You know, sadly, it did not affect my sleep for the better.

But here I am this morning and I feel alright.

A huge, massive thank you for the support I got regarding the shooting and posting of a new video to my YouTube channel.

See, why can't I feel that kind of joy at a job?

I don't know.

Not all of this can be my mental health shit, some of it is just how I'm built ya know?

But whatever.

I had a good day.

Here's the vidoe:



What a difference it makes, attacking things you've been putting off, not because you feel you have to but because you are allowing other things to fall by the wayside, if even for a day or two.

So, yeah.

Ummm, I don't know what's in store for today other than dropping my daughter at work and later meeting up with my sister.

Tomorrow morning, I'm meeting another friend for breakfast.

Things are OK.

So in between dropping my daughter off shortly and then meeting my sister, I don't know what the day holds. I have made no decision this morning, other than to meditate and do my Wim Hof breathing stuff.

I don't know anything right now. I just know that yesterday was like this oasis in the desert of stress and anxiety and yeah, shame too about this situation.

Today will be cloudy but warm and then we have 6 days of absolute bullshit weather. Cold temps, some rain, possibly some snow. Absolute bullshit.

I am having some thoughts about my future too and the fact that I'm actually considering it, even though it's out of my reach currently...it fits with "me."

And I'm not gonna write about it just yet because it still requires me to find a job and pay off all my debt and then to power save.
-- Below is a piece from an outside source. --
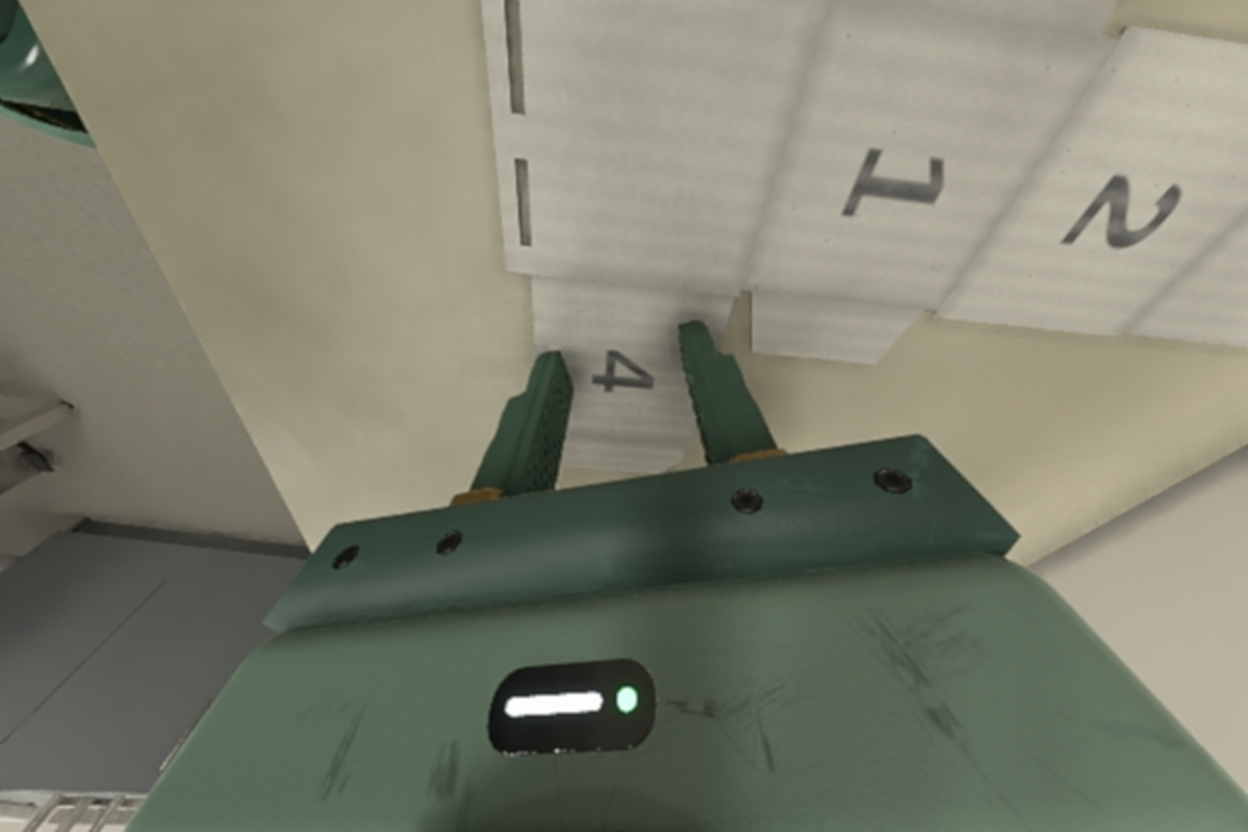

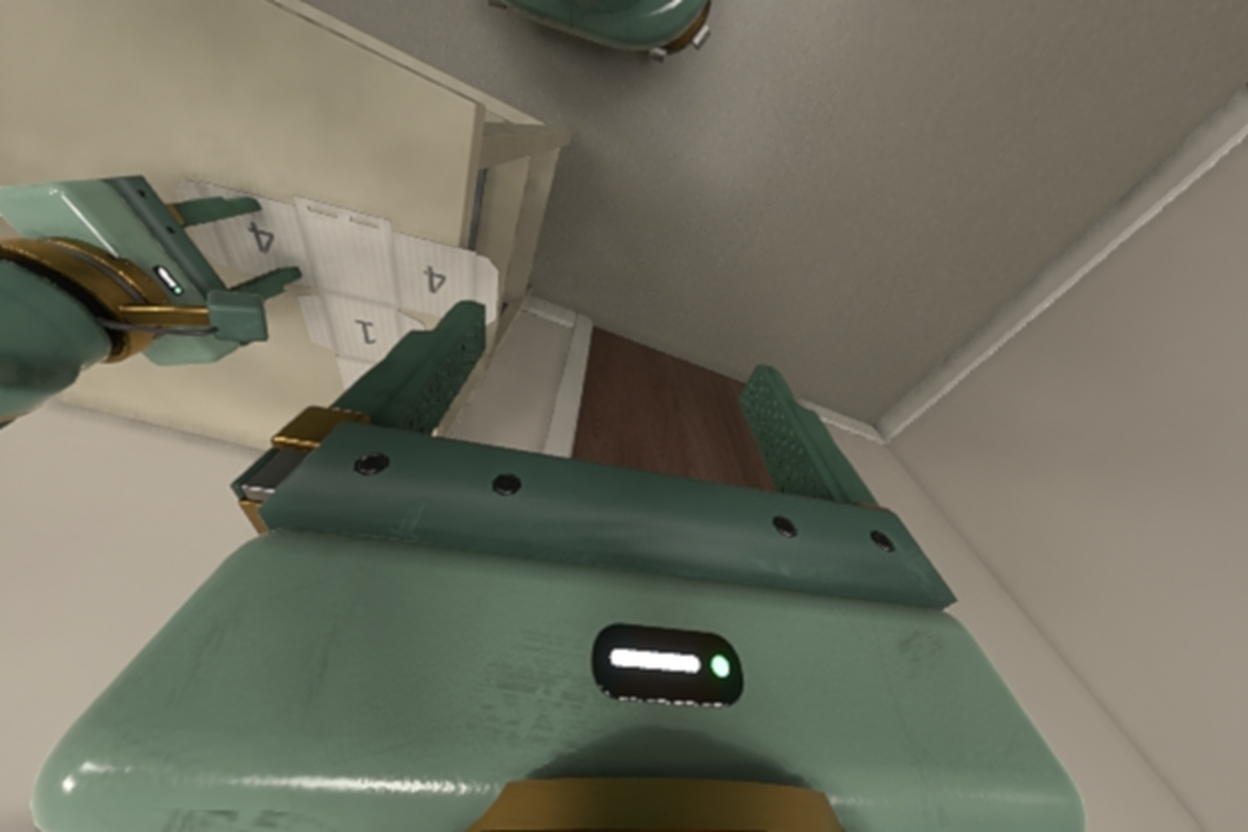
It might take me two years to make this goal and it's one that the cats would be affected by. They'd be with me so that's not the issue but Grey is going to be 16 shortly and I have to take her health into consideration.

So really, it just hit me yesterday that if I struggle so much to fit in that stupid ass box I've been writing about, could I do it for a year or two knowing that I'd be getting the fuck "out" of it would be coming?

There's a lot to think about here.

I might have a new dream folks; one that is attainable.

We shall see, we shall see.

On that note, I'm just gonna get going and see how this day unfolds; no must do's, no have to do's, just choices.

It's so much easier wanting to have to do things as opposed to being frozen in place feeling that I have to do them.

I hope you have a great day.

Be Blessed.

Love & Light,

Neecie

No comments:

Post a Comment

Detachment for the Betterment

  Hello Everyone, So. I got some things done yesterday. Bringing back YouTube has truly shown me where my OCD lies though. No shooting today...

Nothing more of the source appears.